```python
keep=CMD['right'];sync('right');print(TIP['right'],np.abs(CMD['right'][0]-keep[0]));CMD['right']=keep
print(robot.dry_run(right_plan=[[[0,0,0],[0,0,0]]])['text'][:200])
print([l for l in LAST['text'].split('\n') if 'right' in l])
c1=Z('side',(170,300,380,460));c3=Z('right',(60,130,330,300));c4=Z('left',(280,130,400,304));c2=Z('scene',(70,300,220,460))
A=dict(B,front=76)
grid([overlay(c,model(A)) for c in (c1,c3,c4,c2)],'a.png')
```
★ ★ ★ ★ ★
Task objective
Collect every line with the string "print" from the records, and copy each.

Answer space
keep=CMD['right'];sync('right');print(TIP['right'],np.abs(CMD['right'][0]-keep[0]));CMD['right']=keep
print(robot.dry_run(right_plan=[[[0,0,0],[0,0,0]]])['text'][:200])
print([l for l in LAST['text'].split('\n') if 'right' in l])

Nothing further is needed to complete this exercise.